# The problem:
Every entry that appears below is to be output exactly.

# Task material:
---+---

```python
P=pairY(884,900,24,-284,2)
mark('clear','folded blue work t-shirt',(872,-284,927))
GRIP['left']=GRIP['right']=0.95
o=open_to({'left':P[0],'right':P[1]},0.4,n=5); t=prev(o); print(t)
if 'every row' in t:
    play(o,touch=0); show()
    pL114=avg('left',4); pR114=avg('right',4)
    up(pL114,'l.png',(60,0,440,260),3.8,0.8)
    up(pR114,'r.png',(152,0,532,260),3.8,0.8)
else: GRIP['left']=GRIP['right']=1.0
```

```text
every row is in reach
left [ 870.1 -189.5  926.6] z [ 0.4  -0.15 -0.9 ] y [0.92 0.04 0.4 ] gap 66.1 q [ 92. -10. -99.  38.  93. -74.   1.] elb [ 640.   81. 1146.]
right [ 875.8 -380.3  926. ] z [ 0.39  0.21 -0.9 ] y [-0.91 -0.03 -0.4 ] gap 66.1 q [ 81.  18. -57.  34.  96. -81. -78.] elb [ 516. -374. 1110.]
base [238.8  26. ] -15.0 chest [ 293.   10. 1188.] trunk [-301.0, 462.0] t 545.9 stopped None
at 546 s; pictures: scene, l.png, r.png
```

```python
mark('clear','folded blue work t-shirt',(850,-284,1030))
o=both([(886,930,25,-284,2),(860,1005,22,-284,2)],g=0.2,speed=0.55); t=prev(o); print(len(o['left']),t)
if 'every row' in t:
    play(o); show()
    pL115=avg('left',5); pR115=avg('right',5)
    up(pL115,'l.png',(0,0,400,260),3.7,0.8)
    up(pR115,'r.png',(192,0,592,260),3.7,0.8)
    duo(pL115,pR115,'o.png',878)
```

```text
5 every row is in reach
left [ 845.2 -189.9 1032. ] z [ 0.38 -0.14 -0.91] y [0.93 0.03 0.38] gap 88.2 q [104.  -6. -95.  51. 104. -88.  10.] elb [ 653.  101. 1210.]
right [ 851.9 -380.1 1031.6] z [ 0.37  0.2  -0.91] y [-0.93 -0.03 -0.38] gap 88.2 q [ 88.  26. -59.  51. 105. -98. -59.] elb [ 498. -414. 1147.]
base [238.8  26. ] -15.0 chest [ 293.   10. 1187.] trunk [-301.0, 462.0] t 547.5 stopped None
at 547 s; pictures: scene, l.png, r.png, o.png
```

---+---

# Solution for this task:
```python
P=pairY(884,900,24,-284,2)
mark('clear','folded blue work t-shirt',(872,-284,927))
GRIP['left']=GRIP['right']=0.95
o=open_to({'left':P[0],'right':P[1]},0.4,n=5); t=prev(o); print(t)
if 'every row' in t:
    play(o,touch=0); show()
    pL114=avg('left',4); pR114=avg('right',4)
    up(pL114,'l.png',(60,0,440,260),3.8,0.8)
    up(pR114,'r.png',(152,0,532,260),3.8,0.8)
else: GRIP['left']=GRIP['right']=1.0
```

```text
every row is in reach
left [ 870.1 -189.5  926.6] z [ 0.4  -0.15 -0.9 ] y [0.92 0.04 0.4 ] gap 66.1 q [ 92. -10. -99.  38.  93. -74.   1.] elb [ 640.   81. 1146.]
right [ 875.8 -380.3  926. ] z [ 0.39  0.21 -0.9 ] y [-0.91 -0.03 -0.4 ] gap 66.1 q [ 81.  18. -57.  34.  96. -81. -78.] elb [ 516. -374. 1110.]
base [238.8  26. ] -15.0 chest [ 293.   10. 1188.] trunk [-301.0, 462.0] t 545.9 stopped None
at 546 s; pictures: scene, l.png, r.png
```

```python
mark('clear','folded blue work t-shirt',(850,-284,1030))
o=both([(886,930,25,-284,2),(860,1005,22,-284,2)],g=0.2,speed=0.55); t=prev(o); print(len(o['left']),t)
if 'every row' in t:
    play(o); show()
    pL115=avg('left',5); pR115=avg('right',5)
    up(pL115,'l.png',(0,0,400,260),3.7,0.8)
    up(pR115,'r.png',(192,0,592,260),3.7,0.8)
    duo(pL115,pR115,'o.png',878)
```

```text
5 every row is in reach
left [ 845.2 -189.9 1032. ] z [ 0.38 -0.14 -0.91] y [0.93 0.03 0.38] gap 88.2 q [104.  -6. -95.  51. 104. -88.  10.] elb [ 653.  101. 1210.]
right [ 851.9 -380.1 1031.6] z [ 0.37  0.2  -0.91] y [-0.93 -0.03 -0.38] gap 88.2 q [ 88.  26. -59.  51. 105. -98. -59.] elb [ 498. -414. 1147.]
base [238.8  26. ] -15.0 chest [ 293.   10. 1187.] trunk [-301.0, 462.0] t 547.5 stopped None
at 547 s; pictures: scene, l.png, r.png, o.png
```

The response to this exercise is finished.